Dear friends of the Mission, I must share with you the joy of our indigenous brothers of Samana for the completion of the construction of the small clinic built with the financial support of a donor of our Brotherhood. Fr. Augustine and his indigenous faithful went to the forest and with the chainsaw I had sent them, they cut wood and made beds, tables, chairs, cabinets, doors, windows for the clinic.It was towards the end when they found that they were out of cement and nails, things rare in the forest villages. They couldn’t go on. They called us and we had to send them from Kinshasa. The struggle of the expedition began. They traveled two months in the river to reach the nearest town, llebo. As soon as we were informed that they had arrived, we sent word for them to come and pick up the 30 sacks of cement and the nails we had sent by riverboat. A group of natives went in with single-timbers. They traveled down the river for a week to reach Illebo, where they picked them up and made their way back to lay the floor and finish building the beds. Our little clinic was coming to an end. It now had to be equipped with mattresses, sheets, pillows, medicines, medical tools. A new struggle.
The natives were happy and tried in every way to show us their joy. And we were happy and praised God. It’s not easy to build so far away, where there are no cars to transport the materials, no basic roads, no basic means. Soon they’ll have their clinic, their medicine, their nurse, their doctor, they won’t be dying on the road, or in the mono-trees trying to get to the nearest doctor. I remember, on that tour, when, after an adventurous journey through the Saguru River, we arrived in Samana, in the depths of the Congo, where for the first time it was going white, the joy that the natives felt at the reception.
The children came up to me, grabbed my hands, my beard, and ran to their mothers and cried: “They’re like us!” The old men thanked me that before they died they saw what the white men looked like. The believers sang: “The Orthodox Church is the only true one, here is our Bishop, here is our Father; where are all of you who told us that our Church does not exist?”

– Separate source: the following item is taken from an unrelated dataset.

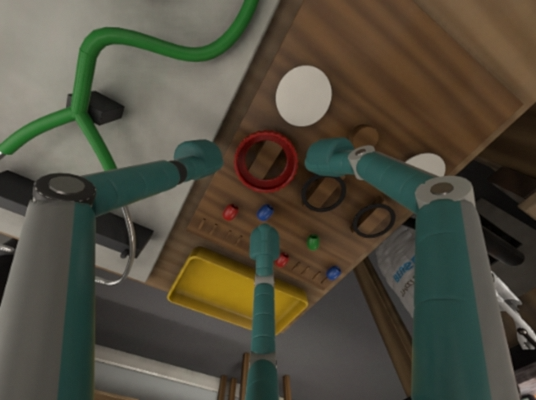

I remember how they came out of the woods to greet us, how they went down to the river banks to greet us. I remember, in the evening when we sat under a big tree and talked with the village leaders and the district chiefs, that among other things they expressed to me their sorrow and anxiety for the sick: “Our old people and children are getting sick, and by the time we get them to the nearest medical center, which is a few days’ walk or a few days’ ride on a single tree, they are dying on the road.” I cried at their pain. I felt guilty. I was hurt when they said, “We don’t want anything else, just help us to have our medicine.” All night long, to show their love, outside the hut where I was staying, they danced and sang around a fire. In my mind, all that night, the things I heard were swirling around in my head. Now they’re dancing; if they get sick tomorrow, what will they do? They’ll die in the street. I watched them and wept. It was daylight. As I was leaving, I promised them: “I’ll do what I can; make it a matter of prayer and God will help.” When, after a three-week tour in the depths of Congo, I returned to Kinshasa, I contacted our Orthodox Foreign Missionary Brotherhood. I felt the pain of our brothers and sisters of Samana, a donor was found, and today we are proudly occupying the building of our small clinic. God bless the donor.
May God help equip our small clinic with medicines and medical instruments to provide medical care to our brothers and sisters in the depths of Congo. May they not die on the streets.